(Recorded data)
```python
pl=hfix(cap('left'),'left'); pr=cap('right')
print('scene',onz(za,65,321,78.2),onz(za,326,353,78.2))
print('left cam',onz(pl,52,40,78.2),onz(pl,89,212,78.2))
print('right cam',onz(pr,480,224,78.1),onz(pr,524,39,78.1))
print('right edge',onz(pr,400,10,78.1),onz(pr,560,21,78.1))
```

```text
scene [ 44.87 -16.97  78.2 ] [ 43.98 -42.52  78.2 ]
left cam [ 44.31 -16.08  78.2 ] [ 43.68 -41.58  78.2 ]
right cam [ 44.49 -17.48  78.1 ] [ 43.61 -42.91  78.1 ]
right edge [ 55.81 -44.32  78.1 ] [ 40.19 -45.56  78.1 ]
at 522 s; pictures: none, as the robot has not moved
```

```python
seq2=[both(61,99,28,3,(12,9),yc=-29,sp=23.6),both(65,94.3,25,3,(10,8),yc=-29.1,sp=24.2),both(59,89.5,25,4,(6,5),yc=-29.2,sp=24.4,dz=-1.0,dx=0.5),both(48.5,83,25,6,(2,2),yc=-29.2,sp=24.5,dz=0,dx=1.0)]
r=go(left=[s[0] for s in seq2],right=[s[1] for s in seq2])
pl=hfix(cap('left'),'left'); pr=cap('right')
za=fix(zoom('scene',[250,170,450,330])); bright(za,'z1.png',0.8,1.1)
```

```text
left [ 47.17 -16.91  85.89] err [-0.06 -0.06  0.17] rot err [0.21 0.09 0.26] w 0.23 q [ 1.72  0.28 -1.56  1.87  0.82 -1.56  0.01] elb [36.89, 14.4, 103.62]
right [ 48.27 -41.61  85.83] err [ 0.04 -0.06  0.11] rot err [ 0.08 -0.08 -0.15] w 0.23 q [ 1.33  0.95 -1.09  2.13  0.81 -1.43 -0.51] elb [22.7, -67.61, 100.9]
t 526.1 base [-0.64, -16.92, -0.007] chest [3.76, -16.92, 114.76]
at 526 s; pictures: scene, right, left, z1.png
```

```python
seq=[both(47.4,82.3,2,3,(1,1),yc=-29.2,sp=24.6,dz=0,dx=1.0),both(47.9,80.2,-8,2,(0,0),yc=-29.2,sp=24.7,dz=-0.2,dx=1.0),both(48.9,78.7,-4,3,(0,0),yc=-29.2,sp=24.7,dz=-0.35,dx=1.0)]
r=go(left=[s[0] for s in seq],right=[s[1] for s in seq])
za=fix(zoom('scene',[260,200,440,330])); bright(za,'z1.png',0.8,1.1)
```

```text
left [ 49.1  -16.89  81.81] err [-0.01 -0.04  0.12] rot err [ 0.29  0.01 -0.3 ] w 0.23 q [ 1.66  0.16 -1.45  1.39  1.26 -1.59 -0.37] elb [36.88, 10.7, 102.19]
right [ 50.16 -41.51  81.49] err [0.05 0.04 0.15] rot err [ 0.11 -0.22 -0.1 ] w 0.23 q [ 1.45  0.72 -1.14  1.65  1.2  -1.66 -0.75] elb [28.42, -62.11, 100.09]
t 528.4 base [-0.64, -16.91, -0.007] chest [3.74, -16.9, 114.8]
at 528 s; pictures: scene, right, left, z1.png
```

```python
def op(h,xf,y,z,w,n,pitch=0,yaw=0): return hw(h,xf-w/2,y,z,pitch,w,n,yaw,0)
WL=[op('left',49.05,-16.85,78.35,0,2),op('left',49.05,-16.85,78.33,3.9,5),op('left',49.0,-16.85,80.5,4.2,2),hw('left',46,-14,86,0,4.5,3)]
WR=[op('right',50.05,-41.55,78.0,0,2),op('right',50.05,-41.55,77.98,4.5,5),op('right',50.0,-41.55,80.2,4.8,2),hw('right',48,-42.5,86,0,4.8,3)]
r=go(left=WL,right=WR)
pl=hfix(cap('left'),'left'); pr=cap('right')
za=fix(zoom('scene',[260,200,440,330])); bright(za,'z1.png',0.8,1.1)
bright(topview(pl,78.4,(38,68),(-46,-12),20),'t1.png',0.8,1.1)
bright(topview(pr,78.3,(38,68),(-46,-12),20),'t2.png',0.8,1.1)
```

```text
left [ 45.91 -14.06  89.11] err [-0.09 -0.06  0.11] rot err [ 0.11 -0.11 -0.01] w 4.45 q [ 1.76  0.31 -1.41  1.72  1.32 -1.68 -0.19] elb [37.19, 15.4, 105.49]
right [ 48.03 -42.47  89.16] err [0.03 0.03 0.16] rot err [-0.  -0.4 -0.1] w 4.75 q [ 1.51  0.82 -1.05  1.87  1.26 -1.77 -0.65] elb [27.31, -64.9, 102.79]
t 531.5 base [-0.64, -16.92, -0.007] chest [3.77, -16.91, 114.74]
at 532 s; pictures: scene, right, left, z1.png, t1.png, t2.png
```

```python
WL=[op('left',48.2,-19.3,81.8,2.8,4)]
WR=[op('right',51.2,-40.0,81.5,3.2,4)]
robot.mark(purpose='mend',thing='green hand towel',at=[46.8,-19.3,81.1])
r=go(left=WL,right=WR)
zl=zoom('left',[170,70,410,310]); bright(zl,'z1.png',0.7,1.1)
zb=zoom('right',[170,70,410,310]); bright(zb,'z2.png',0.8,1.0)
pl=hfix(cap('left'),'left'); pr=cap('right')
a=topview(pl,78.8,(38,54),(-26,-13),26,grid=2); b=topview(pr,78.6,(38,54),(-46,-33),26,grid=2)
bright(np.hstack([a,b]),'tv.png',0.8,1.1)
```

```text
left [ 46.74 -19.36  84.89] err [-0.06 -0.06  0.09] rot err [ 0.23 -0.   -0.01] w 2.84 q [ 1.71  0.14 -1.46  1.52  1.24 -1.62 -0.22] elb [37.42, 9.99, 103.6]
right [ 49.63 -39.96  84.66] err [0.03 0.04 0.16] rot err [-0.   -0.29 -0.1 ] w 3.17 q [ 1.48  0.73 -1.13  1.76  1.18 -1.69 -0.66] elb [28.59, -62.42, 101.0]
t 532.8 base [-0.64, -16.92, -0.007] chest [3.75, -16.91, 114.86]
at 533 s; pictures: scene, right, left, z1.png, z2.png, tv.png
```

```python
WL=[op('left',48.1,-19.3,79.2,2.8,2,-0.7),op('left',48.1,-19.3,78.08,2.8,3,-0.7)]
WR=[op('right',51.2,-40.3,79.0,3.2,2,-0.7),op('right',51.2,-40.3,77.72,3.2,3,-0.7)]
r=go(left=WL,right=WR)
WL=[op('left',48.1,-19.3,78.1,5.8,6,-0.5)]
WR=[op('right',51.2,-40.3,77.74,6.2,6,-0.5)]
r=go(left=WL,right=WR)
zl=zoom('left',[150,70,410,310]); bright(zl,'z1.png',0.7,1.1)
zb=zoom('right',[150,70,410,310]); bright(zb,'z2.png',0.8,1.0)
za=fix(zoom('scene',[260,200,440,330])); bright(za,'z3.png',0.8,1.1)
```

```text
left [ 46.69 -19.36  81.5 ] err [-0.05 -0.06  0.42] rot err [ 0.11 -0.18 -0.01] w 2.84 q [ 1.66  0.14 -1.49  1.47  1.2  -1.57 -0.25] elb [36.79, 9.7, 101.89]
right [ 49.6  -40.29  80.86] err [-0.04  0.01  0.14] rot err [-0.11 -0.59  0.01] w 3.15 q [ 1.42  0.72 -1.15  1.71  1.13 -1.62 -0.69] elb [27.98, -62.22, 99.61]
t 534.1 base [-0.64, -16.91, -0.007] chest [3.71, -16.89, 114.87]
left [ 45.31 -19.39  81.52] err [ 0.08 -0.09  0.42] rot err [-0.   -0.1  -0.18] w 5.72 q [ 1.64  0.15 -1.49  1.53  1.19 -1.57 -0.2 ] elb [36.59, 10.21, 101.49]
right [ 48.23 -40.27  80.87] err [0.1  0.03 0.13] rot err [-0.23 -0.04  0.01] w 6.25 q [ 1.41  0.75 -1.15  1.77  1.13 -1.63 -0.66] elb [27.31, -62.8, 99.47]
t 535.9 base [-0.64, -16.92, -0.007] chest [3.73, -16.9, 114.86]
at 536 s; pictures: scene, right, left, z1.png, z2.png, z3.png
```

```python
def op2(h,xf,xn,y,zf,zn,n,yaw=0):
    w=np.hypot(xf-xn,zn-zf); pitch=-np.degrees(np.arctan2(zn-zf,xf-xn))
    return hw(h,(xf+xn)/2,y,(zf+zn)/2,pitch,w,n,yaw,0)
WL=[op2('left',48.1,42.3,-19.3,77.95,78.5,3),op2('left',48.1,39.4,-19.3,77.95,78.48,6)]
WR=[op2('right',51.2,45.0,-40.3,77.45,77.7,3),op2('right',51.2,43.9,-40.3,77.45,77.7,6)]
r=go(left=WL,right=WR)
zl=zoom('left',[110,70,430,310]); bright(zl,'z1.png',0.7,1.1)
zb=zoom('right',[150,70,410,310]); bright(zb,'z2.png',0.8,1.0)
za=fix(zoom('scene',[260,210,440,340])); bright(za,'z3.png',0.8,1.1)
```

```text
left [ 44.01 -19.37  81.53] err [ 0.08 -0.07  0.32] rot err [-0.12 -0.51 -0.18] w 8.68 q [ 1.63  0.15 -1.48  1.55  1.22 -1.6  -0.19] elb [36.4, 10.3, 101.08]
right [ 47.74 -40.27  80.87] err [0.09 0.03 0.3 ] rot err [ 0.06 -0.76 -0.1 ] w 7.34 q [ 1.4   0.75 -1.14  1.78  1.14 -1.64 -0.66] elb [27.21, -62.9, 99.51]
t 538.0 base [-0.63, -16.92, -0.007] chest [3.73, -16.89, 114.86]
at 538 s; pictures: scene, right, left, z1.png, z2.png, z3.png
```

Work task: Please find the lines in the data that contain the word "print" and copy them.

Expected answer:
print('scene',onz(za,65,321,78.2),onz(za,326,353,78.2))
print('left cam',onz(pl,52,40,78.2),onz(pl,89,212,78.2))
print('right cam',onz(pr,480,224,78.1),onz(pr,524,39,78.1))
print('right edge',onz(pr,400,10,78.1),onz(pr,560,21,78.1))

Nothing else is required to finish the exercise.